Okay. How are they written down?

>----------
>
>
>     cost of production is fully met when that production is completed and 
> ready for use.  Fortunately, the defect in financial accountancy which 
> leads to an exponential deficiency of purchasing-power relative to 
> financial cost provides the the opportunity to address the problem.  The 
> issue is the ownership of credit, the charging of interest on money 
> created as debt and fundamentally the premature cancellation of 
> purchasing-power in respect of repayment of capital loans (the 
> reinvestment of saving creates new costs without creating new 
> purchasing-power and creates a deficiency in a similar matter).  The 
> consumer is charged, rightly, with capital depreciation but wrongly not 
> credited with capital appreciation.  Major Clifford Hugh Douglas dealt 
> with all these problems beginning as early as 1918.  We should be 
> concerned not about a just wage but about providing sufficiency of income 
> via a Just Price (jus pretium) a modern interpretation upon which Douglas 
> based his analysis an!
>d p
>rescriptions--a concept upon which the Church has a locus standi.  A 
>number of Catholic thinkers were apprised of Douglas's "Social Credit" and 
>were strong supporters.
>
>
>[Médaille] Could you be more specific about this last point. Which 
>"Catholic thinkers" would you recommend?
>----------
>
>     The ideal price level is zero,
>
>
>[Médaille] Really? Why? I certainly don't want to sell my services for 
>nothing.
>----------
>
>[Ryan]  Wally's point here is not Social Credit, strictly speaking, but it 
>is not necessarily inconsistent with Social Credit.  He is speaking of the 
>effective price to the consumer in the hypothetical future where robotic 
>production has displaced human labor in its totality at the theoretical 
>limit.  You would not have to sell your services for nothing.  If you sell 
>your services for X, the price to the consumer is zero if the compensated 
>price rebate paid to you + the consumer dividend = X.

Everything is free?

>----------
>
>     the ideal employment rate is zero and the Just Price is financial 
> price times the mean production rate over the mean consumption rate in a 
> given period.
>
>
>[Médaille]  What are the mechanics of this? For example, is there a gov't 
>agency that sets "just price"? Or is this just a theoretical paradigm? And 
>how are these "mean" rates computed?
>----------
>
>[Ryan]  The Just Price is just to the producer and just to the 
>consumer.  This means that the producer can recover his costs of 
>production and the consumer can purchase all that the producer can 
>reasonably produce.  The absolute numerical value assigned to the price is 
>determined by the market.

But does the market actually price things in this way? ISTM that it works 
by supply and demand. What am I missing here?

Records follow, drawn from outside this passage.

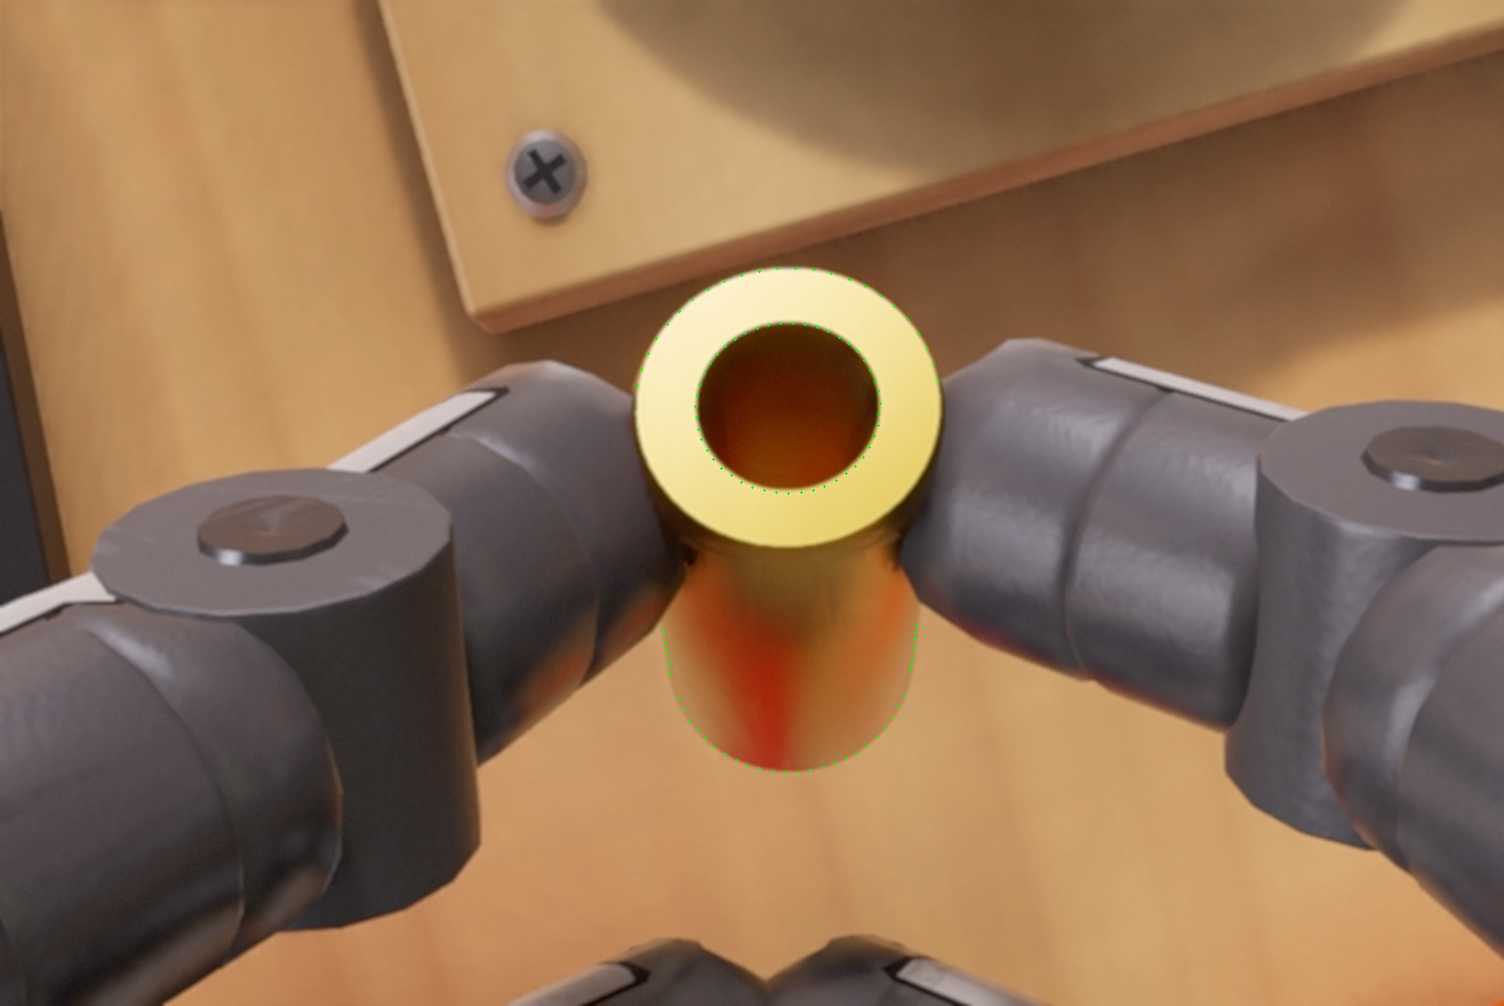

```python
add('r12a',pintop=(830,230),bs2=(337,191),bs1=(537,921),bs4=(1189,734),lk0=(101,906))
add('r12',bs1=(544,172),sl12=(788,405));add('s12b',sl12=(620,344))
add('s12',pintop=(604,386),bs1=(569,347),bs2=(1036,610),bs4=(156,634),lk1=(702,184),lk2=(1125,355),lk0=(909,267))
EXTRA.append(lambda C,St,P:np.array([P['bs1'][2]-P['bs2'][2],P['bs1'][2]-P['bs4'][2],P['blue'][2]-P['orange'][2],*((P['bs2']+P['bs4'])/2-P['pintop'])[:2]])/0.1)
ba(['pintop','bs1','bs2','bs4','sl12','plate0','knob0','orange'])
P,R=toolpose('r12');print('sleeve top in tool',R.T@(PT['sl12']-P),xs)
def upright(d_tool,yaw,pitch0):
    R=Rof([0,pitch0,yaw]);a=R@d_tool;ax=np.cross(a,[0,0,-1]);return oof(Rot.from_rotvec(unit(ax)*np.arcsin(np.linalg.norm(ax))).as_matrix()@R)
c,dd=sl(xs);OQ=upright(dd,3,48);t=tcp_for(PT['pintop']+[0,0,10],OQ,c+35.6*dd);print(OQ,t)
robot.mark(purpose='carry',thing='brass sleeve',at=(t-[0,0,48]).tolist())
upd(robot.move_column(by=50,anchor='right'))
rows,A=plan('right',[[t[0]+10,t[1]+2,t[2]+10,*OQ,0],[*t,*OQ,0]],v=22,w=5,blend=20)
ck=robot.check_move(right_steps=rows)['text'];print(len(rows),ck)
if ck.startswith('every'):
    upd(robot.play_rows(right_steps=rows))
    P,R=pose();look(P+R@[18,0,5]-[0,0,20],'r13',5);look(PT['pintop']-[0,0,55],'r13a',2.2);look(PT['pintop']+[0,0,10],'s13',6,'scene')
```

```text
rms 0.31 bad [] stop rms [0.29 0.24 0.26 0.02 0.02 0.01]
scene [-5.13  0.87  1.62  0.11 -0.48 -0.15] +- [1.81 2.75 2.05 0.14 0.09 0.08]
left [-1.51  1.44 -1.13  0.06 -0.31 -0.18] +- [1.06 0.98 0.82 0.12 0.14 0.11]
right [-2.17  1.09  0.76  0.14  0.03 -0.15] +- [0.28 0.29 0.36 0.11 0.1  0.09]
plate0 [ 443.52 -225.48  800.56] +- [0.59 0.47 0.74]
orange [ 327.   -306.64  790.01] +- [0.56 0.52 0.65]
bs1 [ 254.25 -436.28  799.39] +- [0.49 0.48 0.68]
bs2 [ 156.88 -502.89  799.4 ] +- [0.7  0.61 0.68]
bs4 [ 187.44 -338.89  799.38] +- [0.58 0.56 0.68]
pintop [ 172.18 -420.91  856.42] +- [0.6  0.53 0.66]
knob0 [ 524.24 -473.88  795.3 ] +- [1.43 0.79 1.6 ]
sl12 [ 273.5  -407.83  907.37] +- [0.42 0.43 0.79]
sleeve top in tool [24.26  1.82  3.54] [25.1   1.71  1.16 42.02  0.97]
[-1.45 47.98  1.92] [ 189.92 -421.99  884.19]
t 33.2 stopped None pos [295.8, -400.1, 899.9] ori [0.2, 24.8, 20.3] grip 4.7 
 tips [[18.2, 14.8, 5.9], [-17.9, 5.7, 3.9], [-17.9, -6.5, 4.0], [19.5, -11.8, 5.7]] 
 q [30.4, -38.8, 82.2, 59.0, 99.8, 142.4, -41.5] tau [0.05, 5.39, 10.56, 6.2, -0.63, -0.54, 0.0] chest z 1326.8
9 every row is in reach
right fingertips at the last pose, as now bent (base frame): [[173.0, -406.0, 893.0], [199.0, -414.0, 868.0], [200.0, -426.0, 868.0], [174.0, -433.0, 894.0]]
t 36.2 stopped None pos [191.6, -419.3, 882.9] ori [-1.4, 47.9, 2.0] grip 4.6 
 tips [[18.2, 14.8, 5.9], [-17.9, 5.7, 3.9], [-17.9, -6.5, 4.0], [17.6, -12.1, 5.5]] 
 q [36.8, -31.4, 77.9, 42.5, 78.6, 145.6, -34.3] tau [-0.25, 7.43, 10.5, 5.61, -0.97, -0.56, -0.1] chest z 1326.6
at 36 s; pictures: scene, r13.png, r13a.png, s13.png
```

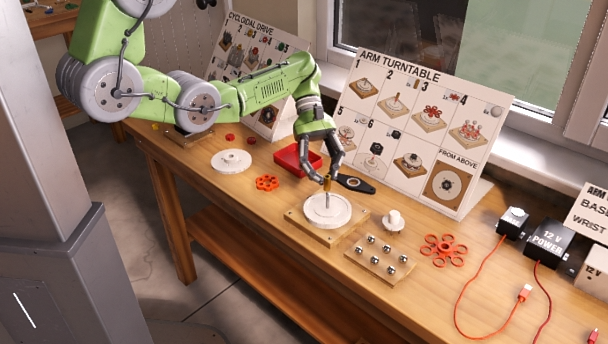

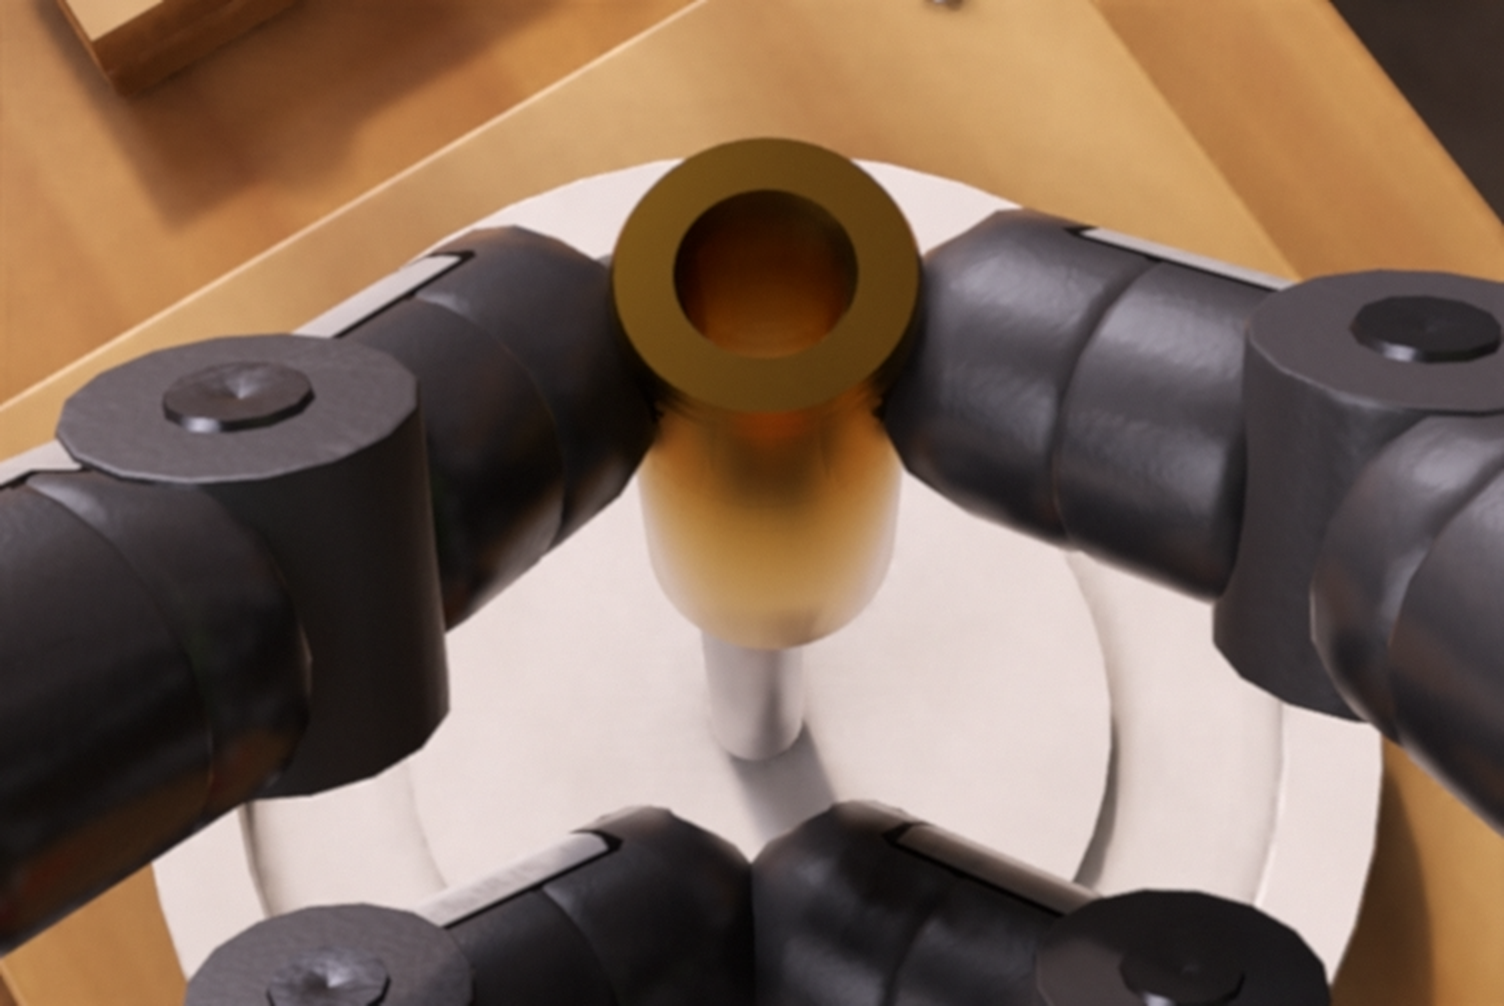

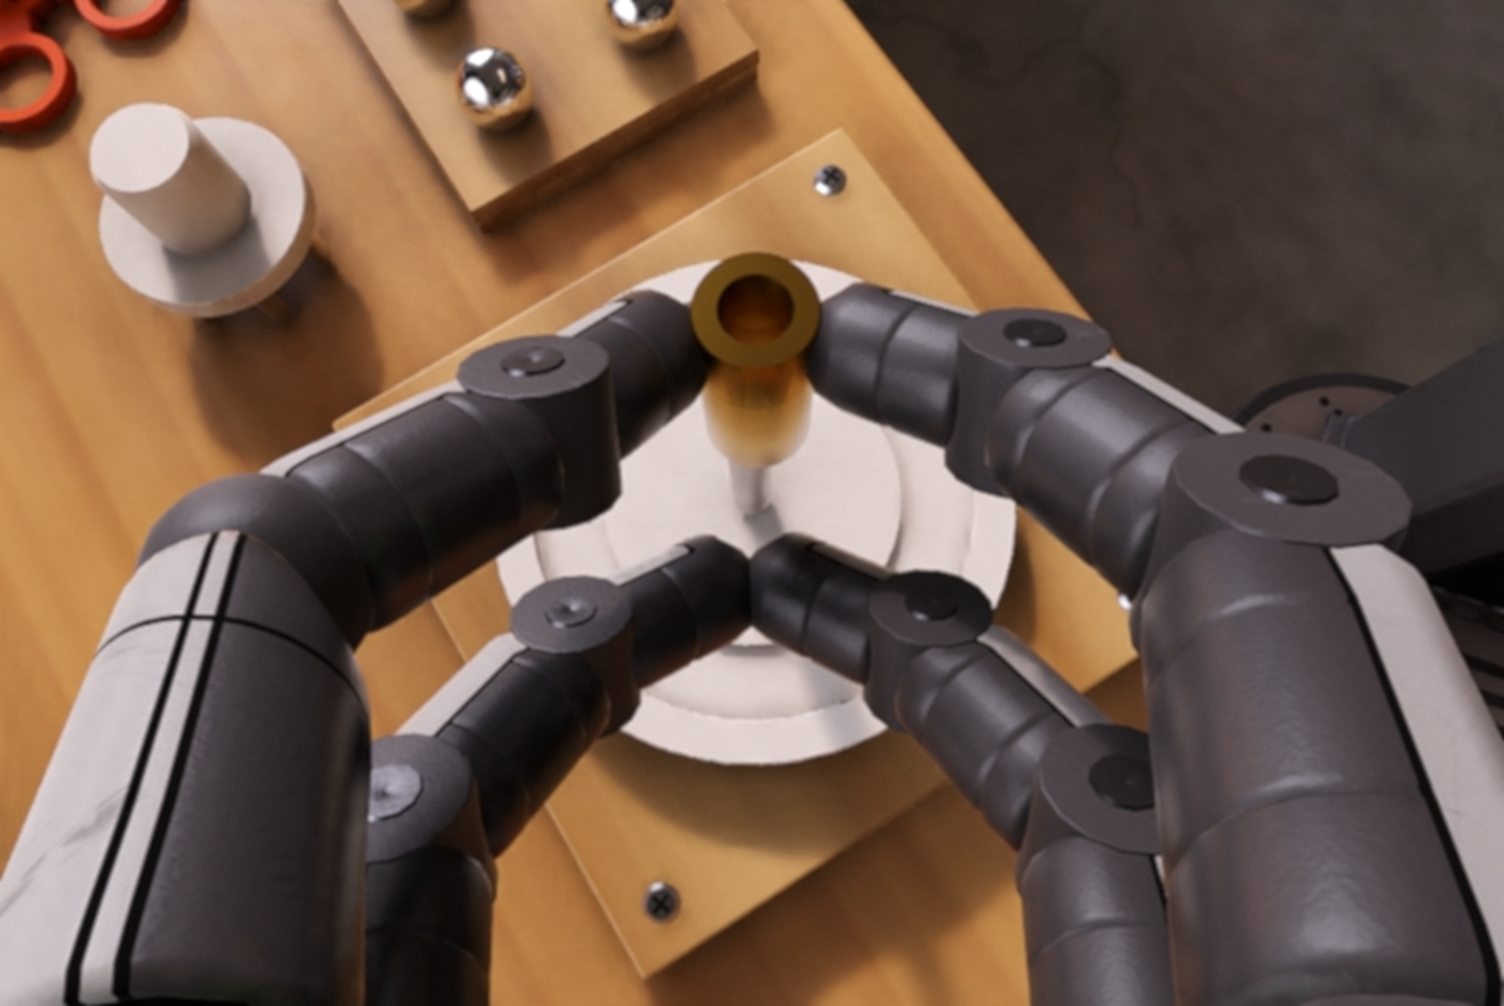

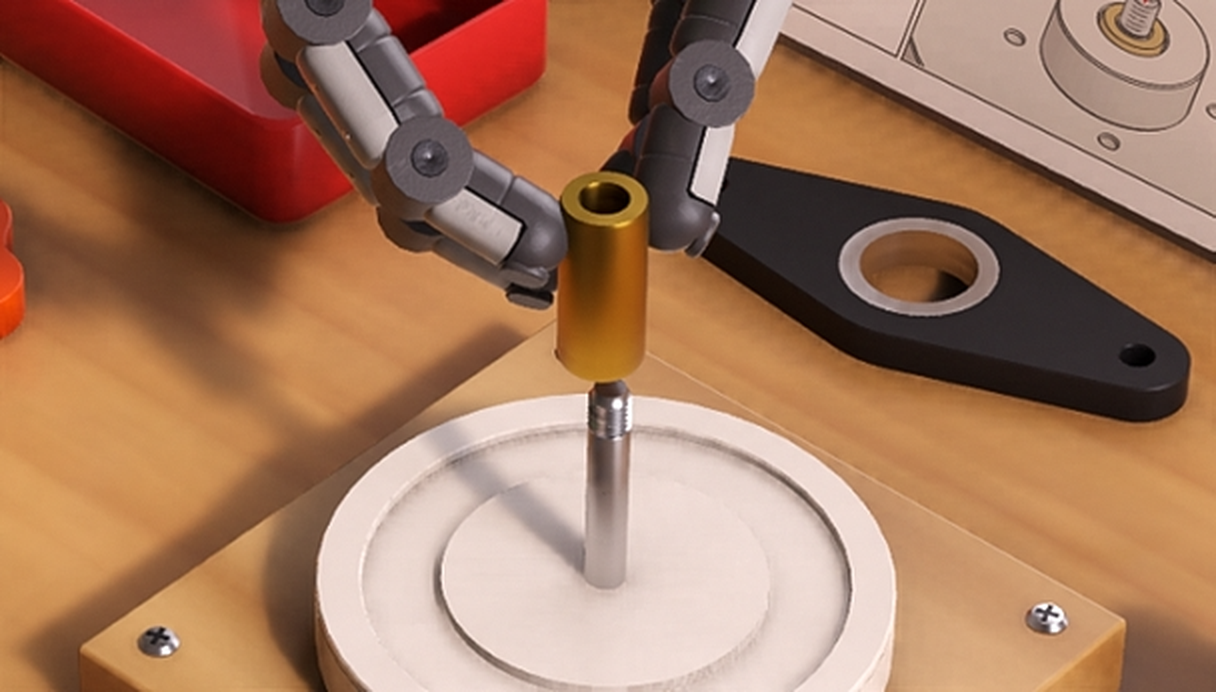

>   The mean production rate and mean consumption rate are brought into 
> equality through the Compensated Price and Dividend.
>----------
>
>       The money issued as debt (created) by the banking system belongs 
> neither to the banks nor the government but to the community and should 
> be issued (for consumption) without debt in the form of consumer 
> dividends and compensation to prices.
>
>
>[Médaille] Again, how exactly does this work? Is is like a reverse sales 
>tax? Do we get a check in the mail (from whom?)?
>----------
>
>[Ryan]  I don't like the term "without debt."  It infers that money is 
>something physical that circulates perpetually.  Real money is a contract 
>that disappears when its terms are fulfilled.  That is the ticket or 
>"chartal" concept of money.
>
>Yes, the Compensated Price is analogous to a reverse sales tax.  It could 
>be a check.  There are other possibilities.

Okay, but how will it work? Will this be some gov't dept. that fixes prices 
and "consumer dividends"?


John C. Médaille

"A dead thing can go with the stream...
but only a living thing can go against it."